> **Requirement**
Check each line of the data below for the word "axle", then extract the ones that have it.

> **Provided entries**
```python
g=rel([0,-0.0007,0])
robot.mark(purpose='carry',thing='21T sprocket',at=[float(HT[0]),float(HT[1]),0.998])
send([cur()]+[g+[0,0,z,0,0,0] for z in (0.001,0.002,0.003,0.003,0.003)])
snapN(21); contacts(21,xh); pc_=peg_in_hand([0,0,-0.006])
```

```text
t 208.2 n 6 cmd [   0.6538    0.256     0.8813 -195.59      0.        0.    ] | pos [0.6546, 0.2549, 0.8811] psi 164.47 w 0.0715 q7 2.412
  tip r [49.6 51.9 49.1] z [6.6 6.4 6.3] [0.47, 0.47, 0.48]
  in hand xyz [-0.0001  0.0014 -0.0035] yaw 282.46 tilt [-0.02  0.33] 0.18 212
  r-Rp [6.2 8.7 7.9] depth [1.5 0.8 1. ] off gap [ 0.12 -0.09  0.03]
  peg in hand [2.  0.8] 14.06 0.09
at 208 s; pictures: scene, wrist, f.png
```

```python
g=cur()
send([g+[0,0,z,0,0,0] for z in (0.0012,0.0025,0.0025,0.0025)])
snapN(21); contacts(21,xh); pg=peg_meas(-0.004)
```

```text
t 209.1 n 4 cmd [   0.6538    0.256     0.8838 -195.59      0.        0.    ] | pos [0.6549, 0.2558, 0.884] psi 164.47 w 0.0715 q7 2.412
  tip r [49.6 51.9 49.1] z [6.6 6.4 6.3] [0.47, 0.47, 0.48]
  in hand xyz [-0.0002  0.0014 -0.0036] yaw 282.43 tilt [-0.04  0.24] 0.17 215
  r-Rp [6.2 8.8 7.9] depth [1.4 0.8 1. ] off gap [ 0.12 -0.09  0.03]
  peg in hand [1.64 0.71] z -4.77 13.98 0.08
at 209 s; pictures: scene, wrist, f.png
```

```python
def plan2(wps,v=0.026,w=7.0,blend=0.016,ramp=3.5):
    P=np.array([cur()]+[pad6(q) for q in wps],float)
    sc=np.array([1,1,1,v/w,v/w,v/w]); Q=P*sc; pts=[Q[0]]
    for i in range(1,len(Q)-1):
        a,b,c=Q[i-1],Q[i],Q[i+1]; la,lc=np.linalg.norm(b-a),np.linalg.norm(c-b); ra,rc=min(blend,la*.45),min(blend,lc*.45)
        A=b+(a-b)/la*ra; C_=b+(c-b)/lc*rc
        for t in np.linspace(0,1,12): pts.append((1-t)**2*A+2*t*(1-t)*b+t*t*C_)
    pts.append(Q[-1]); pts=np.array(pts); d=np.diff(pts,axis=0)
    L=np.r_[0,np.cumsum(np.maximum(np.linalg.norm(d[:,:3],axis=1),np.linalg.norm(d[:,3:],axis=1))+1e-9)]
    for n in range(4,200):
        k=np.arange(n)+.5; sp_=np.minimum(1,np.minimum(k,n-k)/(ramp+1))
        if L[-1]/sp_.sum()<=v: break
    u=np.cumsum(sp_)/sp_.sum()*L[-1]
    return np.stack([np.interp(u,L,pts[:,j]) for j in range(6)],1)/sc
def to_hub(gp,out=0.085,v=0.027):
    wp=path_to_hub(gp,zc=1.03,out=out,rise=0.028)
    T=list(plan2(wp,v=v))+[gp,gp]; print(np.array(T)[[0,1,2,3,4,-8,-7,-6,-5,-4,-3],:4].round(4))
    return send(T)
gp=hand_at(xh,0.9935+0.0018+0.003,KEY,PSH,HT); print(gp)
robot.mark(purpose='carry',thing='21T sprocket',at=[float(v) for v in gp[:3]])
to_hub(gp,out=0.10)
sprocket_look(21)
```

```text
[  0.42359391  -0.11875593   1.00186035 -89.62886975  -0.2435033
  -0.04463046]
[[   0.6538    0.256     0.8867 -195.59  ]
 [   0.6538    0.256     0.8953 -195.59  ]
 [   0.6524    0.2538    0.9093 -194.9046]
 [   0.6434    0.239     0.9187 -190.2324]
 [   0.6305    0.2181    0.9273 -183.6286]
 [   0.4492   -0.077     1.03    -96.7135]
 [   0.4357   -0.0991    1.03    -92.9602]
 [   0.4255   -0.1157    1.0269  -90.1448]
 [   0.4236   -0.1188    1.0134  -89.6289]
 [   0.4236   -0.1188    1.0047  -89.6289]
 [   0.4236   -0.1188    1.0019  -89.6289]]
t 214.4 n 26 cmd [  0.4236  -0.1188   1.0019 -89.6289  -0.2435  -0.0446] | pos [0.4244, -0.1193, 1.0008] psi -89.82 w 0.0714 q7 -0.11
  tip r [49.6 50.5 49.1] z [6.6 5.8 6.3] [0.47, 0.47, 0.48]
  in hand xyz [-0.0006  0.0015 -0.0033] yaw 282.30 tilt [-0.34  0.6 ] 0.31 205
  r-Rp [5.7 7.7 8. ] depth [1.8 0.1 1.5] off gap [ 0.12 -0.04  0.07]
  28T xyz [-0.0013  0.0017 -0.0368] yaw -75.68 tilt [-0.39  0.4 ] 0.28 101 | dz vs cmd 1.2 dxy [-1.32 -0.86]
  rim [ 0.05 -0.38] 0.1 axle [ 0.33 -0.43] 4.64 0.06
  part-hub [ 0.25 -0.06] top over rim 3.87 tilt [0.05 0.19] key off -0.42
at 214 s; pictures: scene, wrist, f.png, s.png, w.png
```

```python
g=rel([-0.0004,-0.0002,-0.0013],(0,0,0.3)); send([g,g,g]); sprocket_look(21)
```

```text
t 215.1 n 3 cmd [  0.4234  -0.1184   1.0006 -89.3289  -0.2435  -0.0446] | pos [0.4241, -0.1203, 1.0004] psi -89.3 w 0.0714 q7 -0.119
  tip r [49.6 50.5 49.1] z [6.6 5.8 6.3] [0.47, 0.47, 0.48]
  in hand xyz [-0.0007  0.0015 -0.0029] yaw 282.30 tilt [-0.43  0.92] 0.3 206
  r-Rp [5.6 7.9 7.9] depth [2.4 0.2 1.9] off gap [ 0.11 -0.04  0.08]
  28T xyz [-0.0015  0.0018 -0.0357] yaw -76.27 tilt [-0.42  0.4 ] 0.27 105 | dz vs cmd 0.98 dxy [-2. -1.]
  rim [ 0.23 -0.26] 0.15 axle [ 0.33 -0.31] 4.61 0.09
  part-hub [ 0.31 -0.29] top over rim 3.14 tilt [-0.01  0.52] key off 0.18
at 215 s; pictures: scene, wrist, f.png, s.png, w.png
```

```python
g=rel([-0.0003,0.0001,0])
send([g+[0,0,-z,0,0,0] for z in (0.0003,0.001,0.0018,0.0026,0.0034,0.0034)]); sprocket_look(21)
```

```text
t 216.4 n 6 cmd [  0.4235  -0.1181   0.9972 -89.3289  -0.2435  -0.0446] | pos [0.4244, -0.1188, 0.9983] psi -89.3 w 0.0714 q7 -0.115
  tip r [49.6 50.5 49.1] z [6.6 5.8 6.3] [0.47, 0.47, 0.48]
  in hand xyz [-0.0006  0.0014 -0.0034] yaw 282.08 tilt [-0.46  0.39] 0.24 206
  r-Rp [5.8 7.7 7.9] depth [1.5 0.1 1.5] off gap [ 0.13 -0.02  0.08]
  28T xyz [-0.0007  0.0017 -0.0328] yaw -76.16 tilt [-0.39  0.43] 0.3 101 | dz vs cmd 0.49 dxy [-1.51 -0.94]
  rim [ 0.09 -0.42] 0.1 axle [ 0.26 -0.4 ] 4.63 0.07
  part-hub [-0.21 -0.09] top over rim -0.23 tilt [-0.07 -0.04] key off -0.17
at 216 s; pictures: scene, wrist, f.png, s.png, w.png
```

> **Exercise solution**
  rim [ 0.05 -0.38] 0.1 axle [ 0.33 -0.43] 4.64 0.06
  rim [ 0.23 -0.26] 0.15 axle [ 0.33 -0.31] 4.61 0.09
  rim [ 0.09 -0.42] 0.1 axle [ 0.26 -0.4 ] 4.63 0.07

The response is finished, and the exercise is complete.